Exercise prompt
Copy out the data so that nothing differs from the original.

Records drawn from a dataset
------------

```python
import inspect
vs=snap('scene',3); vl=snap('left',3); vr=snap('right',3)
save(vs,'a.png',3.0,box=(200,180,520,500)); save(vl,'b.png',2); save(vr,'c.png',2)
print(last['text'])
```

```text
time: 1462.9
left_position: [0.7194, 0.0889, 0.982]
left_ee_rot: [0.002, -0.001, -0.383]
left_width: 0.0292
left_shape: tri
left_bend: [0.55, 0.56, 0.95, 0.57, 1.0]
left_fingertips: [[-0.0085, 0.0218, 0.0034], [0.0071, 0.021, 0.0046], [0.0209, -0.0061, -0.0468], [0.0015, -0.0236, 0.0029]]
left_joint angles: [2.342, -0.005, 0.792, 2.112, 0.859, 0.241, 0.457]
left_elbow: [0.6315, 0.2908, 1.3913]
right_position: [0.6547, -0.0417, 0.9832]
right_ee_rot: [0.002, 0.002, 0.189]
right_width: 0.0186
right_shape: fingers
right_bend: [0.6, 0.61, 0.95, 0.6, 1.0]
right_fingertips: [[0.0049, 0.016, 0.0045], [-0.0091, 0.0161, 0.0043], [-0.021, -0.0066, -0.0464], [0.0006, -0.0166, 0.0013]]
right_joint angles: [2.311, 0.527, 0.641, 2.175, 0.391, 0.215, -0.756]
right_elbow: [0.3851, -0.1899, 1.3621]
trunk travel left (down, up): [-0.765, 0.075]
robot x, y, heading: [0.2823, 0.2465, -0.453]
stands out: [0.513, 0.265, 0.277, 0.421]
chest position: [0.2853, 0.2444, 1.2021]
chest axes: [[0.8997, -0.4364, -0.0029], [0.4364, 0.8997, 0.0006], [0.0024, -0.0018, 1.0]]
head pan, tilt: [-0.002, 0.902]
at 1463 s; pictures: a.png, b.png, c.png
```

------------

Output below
```python
import inspect
vs=snap('scene',3); vl=snap('left',3); vr=snap('right',3)
save(vs,'a.png',3.0,box=(200,180,520,500)); save(vl,'b.png',2); save(vr,'c.png',2)
print(last['text'])
```

```text
time: 1462.9
left_position: [0.7194, 0.0889, 0.982]
left_ee_rot: [0.002, -0.001, -0.383]
left_width: 0.0292
left_shape: tri
left_bend: [0.55, 0.56, 0.95, 0.57, 1.0]
left_fingertips: [[-0.0085, 0.0218, 0.0034], [0.0071, 0.021, 0.0046], [0.0209, -0.0061, -0.0468], [0.0015, -0.0236, 0.0029]]
left_joint angles: [2.342, -0.005, 0.792, 2.112, 0.859, 0.241, 0.457]
left_elbow: [0.6315, 0.2908, 1.3913]
right_position: [0.6547, -0.0417, 0.9832]
right_ee_rot: [0.002, 0.002, 0.189]
right_width: 0.0186
right_shape: fingers
right_bend: [0.6, 0.61, 0.95, 0.6, 1.0]
right_fingertips: [[0.0049, 0.016, 0.0045], [-0.0091, 0.0161, 0.0043], [-0.021, -0.0066, -0.0464], [0.0006, -0.0166, 0.0013]]
right_joint angles: [2.311, 0.527, 0.641, 2.175, 0.391, 0.215, -0.756]
right_elbow: [0.3851, -0.1899, 1.3621]
trunk travel left (down, up): [-0.765, 0.075]
robot x, y, heading: [0.2823, 0.2465, -0.453]
stands out: [0.513, 0.265, 0.277, 0.421]
chest position: [0.2853, 0.2444, 1.2021]
chest axes: [[0.8997, -0.4364, -0.0029], [0.4364, 0.8997, 0.0006], [0.0024, -0.0018, 1.0]]
head pan, tilt: [-0.002, 0.902]
at 1463 s; pictures: a.png, b.png, c.png
```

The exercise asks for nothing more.